A. Were the Transactions Genuine?
 The Appellant challenges the Corporate Assessment on the grounds that GMC was entitled to claim the input tax credits (“ITCs”) that were denied by the Minister.
 The evidence leads me to the conclusion that GMC was not buying and selling computer parts. In my opinion, GMC could only pay the Suppliers’ invoices because the parties were not preoccupied with payment and credit risks. The payments flowed in a circular fashion, starting and ending in offshore bank accounts likely controlled by parties who were acting in concert. Therefore, I accept the Respondent’s theory that GMC participated with others in what amounted to be paper transactions as part of an elaborate ruse to defraud the government of tax revenue.
 While the transactions were artificial and GMC was barred from claiming ITCs in respect of its fictitious purchases, it was nonetheless required to remit the GST that it charged and collected from its customers.
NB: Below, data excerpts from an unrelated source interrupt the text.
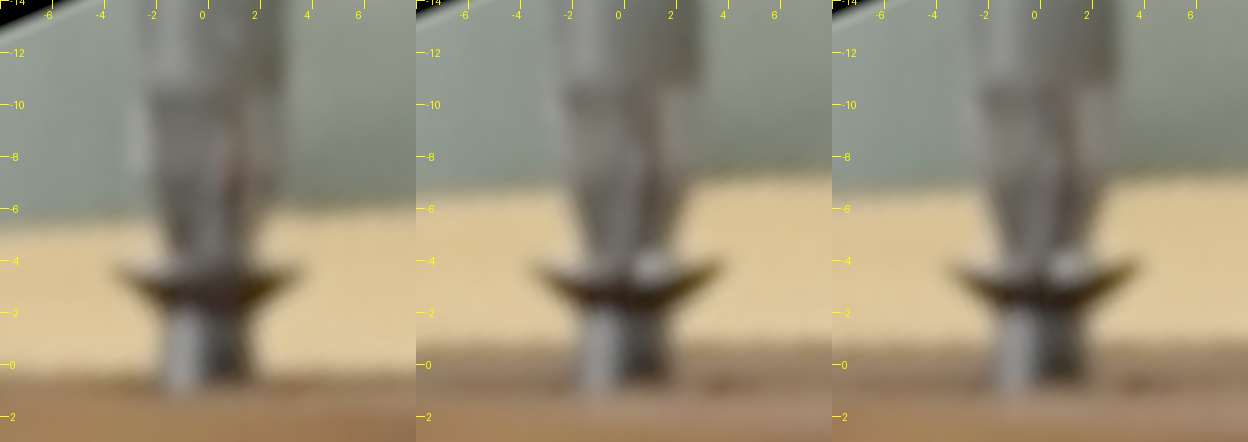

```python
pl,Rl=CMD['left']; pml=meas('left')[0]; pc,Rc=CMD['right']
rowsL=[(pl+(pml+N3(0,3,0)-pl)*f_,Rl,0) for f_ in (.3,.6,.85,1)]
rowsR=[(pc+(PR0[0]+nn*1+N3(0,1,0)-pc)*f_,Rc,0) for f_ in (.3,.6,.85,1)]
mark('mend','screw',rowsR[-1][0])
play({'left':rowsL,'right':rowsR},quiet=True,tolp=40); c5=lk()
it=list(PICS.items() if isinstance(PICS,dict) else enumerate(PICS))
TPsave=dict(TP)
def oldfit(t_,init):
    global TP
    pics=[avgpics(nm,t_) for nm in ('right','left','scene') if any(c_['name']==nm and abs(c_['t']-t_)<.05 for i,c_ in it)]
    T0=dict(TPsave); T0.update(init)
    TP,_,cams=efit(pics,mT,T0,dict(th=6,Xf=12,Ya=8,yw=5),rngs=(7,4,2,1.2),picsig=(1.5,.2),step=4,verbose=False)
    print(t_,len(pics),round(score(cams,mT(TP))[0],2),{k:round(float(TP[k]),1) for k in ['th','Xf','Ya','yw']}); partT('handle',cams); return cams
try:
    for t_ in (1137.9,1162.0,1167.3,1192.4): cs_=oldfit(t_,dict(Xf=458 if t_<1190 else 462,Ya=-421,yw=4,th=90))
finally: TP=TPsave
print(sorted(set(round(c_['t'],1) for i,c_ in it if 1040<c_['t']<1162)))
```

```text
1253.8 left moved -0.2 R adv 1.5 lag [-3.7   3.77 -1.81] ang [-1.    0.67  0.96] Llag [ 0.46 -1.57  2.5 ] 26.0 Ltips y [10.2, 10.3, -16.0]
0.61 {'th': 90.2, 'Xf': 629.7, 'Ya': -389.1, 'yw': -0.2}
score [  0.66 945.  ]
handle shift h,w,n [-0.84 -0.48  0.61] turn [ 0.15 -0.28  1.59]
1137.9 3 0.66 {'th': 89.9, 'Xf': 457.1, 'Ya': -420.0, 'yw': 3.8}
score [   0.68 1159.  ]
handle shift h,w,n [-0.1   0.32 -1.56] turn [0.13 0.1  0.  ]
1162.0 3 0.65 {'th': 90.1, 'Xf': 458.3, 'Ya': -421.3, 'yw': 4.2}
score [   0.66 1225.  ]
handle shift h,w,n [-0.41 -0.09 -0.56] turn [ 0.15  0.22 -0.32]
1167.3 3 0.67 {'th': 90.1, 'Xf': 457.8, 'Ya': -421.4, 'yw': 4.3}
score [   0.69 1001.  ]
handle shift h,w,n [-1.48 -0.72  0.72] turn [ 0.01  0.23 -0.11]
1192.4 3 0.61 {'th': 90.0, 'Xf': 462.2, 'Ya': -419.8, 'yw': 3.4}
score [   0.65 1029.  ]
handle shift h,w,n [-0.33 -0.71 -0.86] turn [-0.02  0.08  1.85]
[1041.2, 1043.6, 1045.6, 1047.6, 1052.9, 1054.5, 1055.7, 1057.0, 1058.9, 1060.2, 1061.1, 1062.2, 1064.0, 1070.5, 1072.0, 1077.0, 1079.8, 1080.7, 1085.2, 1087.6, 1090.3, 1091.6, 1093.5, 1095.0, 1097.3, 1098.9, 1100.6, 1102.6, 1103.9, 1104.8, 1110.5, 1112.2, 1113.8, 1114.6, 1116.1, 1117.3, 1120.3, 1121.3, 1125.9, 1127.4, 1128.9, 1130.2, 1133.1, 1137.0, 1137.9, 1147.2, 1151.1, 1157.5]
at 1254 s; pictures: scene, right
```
Section 222 of the ETA provides that every person who collects an amount “as or on account of tax” is deemed to hold the amount in trust for the government. Such amounts are included in the definition of “net tax” under subsection 225(1) of the ETA. This triggers the requirement for the GST registrant to remit those amounts with its GST returns. This interpretation of the law was endorsed by the Federal Court of Appeal (the “FCA”) in 800537 Ontario Inc. v. The Queen. Therefore, apart from the Concession, the Assessment against GMC is accurate.
B. The Appellant’s Due Diligence Defence
 The Appellant argues that as a director of GMC he exercised the degree of care, diligence and skill to prevent the failure to remit that a reasonably prudent person would have exercised in comparable circumstances. The Appellant made the dubious claim that any blame for GMC’s failure to remit the GST belongs to Mr. Nixey.
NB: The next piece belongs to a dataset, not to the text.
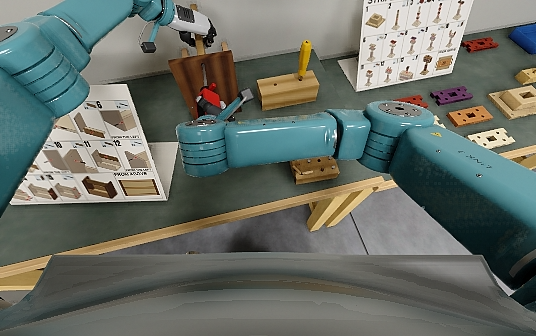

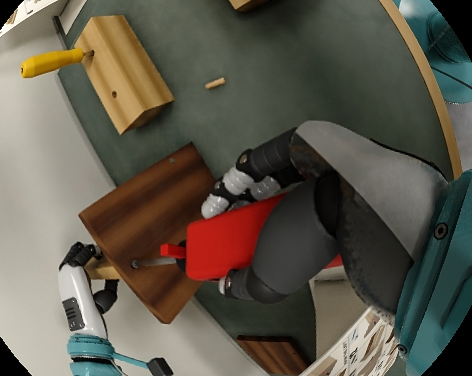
 Subsections 323(1) and 323(3) of the ETA read as follows:
If a corporation fails to remit an amount of net tax as required under subsection 228(2) or (2.3) or to pay an amount as required under section 230.1 that was paid to, or was applied to the liability of, the corporation as a net tax refund, the directors of the corporation at the time the corporation was required to remit or pay, as the case may be, the amount are jointly and severally, or solidarily, liable, together with the corporation, to pay the amount and any interest on, or penalties relating to, the amount.
. . .
A director of a corporation is not liable for a failure under subsection (1) where the director exercised the degree of care, diligence and skill to prevent the failure that a reasonably prudent person would have exercised in comparable circumstances.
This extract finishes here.